The trial court also relied on “further evidence that a different store operator took over the store in question” after October 1983. The majority states that defendant’s testimony “that he sold the store in January 1984 and his failure to disclaim responsibility for the rejected coupons because he was not operating the store when they were sent to plaintiff settled any doubt as to when he stopped operating it.” (164 Ill. App. 3d at 756.) The majority relies upon McCormick v. McCormick (1983), 118 Ill. App. 3d 455, 455 N.E.2d 103, where the court held that exhibits attached to a complaint negate conflicting allegations only if they are the documents upon which the claim is founded, and not if they are merely evidentiary in nature and not the instrument sued upon.

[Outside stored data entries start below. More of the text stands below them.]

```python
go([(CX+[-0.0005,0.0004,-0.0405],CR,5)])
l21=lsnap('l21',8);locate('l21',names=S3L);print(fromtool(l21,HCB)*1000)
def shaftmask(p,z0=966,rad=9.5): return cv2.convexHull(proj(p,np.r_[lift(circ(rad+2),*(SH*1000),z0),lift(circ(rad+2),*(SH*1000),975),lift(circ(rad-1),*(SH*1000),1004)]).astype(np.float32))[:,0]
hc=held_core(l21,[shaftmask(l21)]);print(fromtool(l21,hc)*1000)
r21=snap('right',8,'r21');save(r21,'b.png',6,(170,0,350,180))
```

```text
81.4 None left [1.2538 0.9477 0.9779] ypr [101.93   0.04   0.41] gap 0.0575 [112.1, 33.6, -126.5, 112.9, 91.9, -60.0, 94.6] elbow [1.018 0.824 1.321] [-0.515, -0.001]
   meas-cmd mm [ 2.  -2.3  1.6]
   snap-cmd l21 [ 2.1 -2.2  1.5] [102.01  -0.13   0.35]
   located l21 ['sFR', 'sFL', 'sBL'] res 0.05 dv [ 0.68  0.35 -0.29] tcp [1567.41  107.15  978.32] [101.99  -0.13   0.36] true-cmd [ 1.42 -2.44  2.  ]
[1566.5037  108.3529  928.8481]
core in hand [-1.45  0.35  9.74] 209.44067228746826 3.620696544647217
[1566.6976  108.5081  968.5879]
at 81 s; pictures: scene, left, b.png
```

The majority “recognize[s] that McCormick involved a context and issue different from those involved here.” (164 Ill. App. 3d at 756.) Nevertheless, it inexplicably relies on McCormick in an argument contrary to its other findings. The majority bases its holding on reasoning that the trial court erred in completely disregarding the computer sheets, which deserve such great weight that the court was compelled to enter judgment in favor of plaintiff. Then, it suddenly reasons, perhaps in the alternative, that the trial court erred in relying on the same computer documents because the documents were merely evidentiary in nature, not the instruments sued upon, and thus not conclusive evidence that the facts were contrary to plaintiff’s aliegallons. I cannot agree with the majority reasoning to rely on all parts of the computer records except for the “merely three evidentiary items which cast some doubt on plaintiff’s case.” 164 Ill. App. 3d at 757.

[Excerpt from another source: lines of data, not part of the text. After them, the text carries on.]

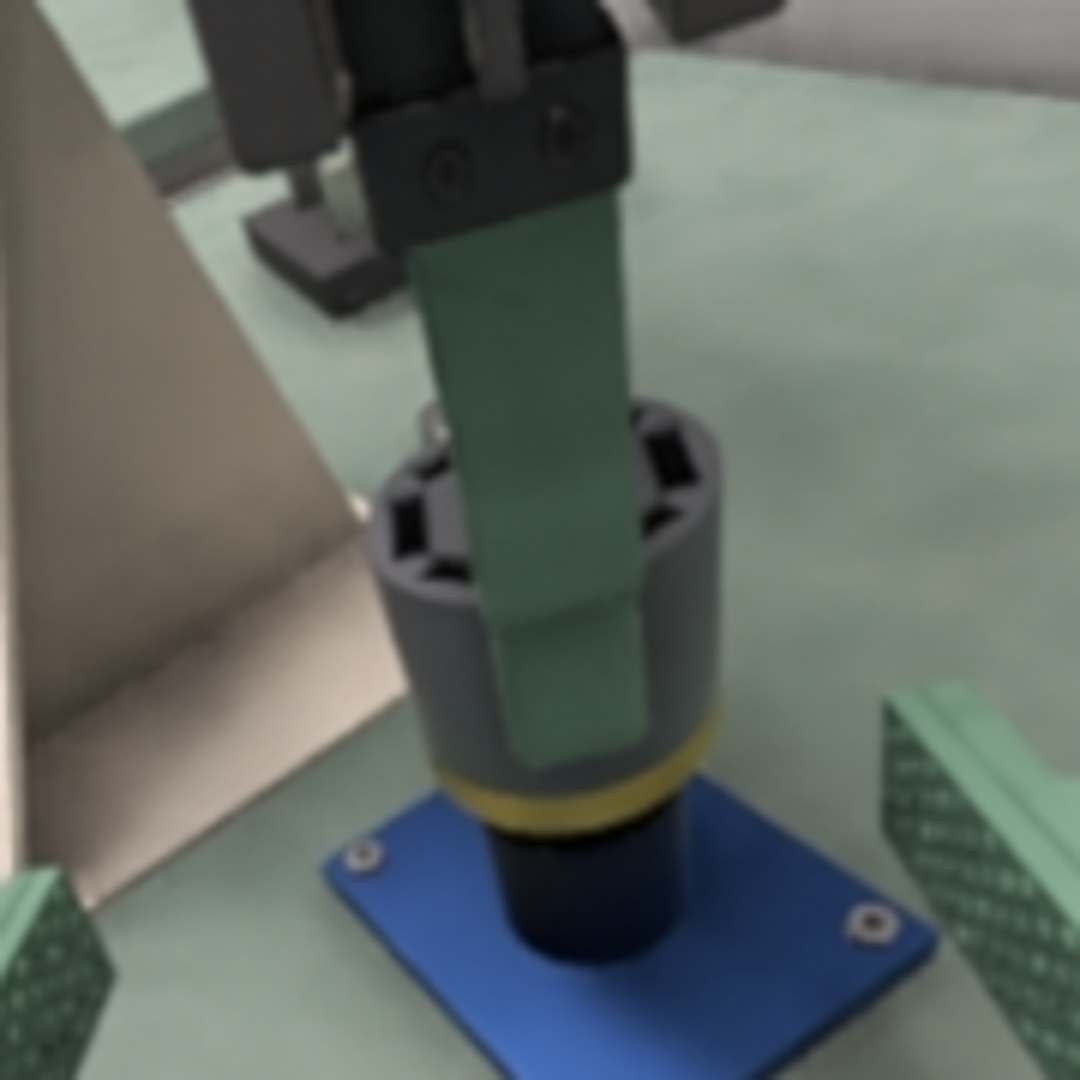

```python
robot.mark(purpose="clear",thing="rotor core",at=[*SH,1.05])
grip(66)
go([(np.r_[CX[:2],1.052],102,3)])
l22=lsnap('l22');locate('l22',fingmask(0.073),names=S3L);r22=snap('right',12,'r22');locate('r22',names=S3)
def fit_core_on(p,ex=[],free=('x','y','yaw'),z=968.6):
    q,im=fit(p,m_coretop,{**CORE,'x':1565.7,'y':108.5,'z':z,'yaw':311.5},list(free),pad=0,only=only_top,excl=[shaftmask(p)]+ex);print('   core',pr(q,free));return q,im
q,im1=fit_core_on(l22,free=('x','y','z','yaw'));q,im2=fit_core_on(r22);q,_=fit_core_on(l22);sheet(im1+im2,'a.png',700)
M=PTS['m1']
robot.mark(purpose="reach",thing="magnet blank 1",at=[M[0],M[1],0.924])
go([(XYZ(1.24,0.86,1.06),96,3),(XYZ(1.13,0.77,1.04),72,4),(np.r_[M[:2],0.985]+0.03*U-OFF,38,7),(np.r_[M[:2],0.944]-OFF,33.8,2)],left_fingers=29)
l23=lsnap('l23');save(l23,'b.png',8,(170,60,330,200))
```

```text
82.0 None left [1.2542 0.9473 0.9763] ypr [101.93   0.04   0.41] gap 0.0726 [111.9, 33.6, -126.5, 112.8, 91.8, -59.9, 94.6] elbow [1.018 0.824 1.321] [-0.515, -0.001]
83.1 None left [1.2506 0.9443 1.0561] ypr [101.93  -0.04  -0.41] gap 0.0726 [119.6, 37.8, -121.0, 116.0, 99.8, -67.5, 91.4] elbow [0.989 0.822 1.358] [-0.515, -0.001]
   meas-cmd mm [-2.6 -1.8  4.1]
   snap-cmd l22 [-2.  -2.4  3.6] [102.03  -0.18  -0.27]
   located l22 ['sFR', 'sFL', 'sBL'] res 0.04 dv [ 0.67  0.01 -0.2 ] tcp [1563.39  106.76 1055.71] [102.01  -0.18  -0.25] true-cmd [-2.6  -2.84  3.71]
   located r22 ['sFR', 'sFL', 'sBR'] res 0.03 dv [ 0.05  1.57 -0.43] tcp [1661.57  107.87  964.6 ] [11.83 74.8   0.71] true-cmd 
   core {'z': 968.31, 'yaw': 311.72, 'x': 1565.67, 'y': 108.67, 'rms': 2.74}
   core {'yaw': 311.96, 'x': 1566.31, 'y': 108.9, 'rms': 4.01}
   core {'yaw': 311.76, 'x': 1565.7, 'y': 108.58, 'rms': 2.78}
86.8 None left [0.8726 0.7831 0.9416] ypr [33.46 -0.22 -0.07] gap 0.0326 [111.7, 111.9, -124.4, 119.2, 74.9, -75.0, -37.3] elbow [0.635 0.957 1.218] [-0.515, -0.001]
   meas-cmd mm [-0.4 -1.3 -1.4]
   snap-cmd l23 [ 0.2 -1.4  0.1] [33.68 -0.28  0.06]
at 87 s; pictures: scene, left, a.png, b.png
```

Finally, I note that Pharr repeatedly testified that defendant’s coupons were rejected because of audits of his store. She stated that in audits, manufacturers actually enter and review the store, and give the owner a questionnaire. After defendant testified that he did not recall ever being audited by anyone regarding coupons, on rebuttal Pharr modified her testimony and stated that an audit might involve only driving by the store and taking a photograph of its exterior.
I would hold that the judgment of the trial court in favor of defendant is amply supported by the evidence and should be affirmed.